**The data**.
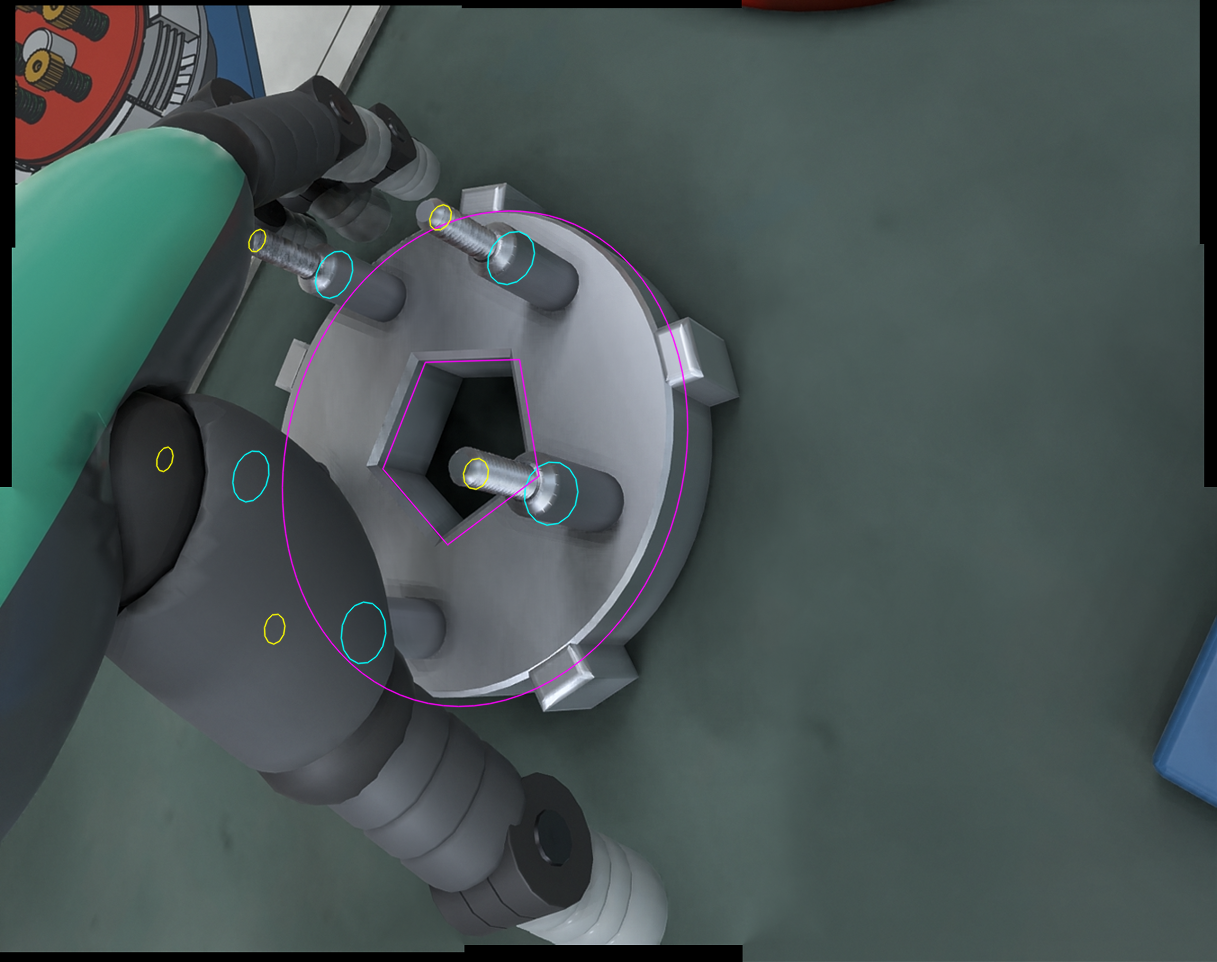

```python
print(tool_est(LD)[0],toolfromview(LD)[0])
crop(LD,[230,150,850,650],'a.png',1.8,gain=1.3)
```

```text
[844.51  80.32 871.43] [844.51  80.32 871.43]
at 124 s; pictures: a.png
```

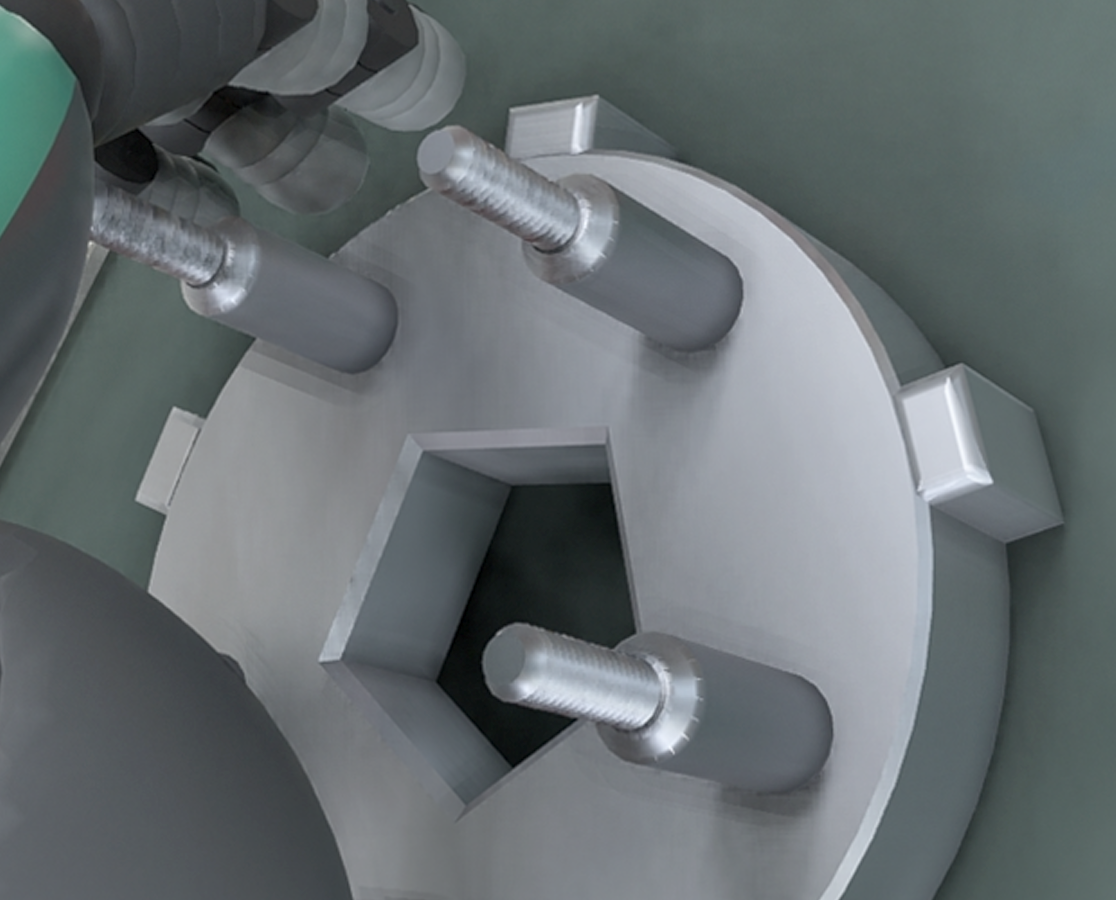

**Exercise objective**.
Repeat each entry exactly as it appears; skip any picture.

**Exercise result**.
```python
print(tool_est(LD)[0],toolfromview(LD)[0])
crop(LD,[230,150,850,650],'a.png',1.8,gain=1.3)
```

```text
[844.51  80.32 871.43] [844.51  80.32 871.43]
at 124 s; pictures: a.png
```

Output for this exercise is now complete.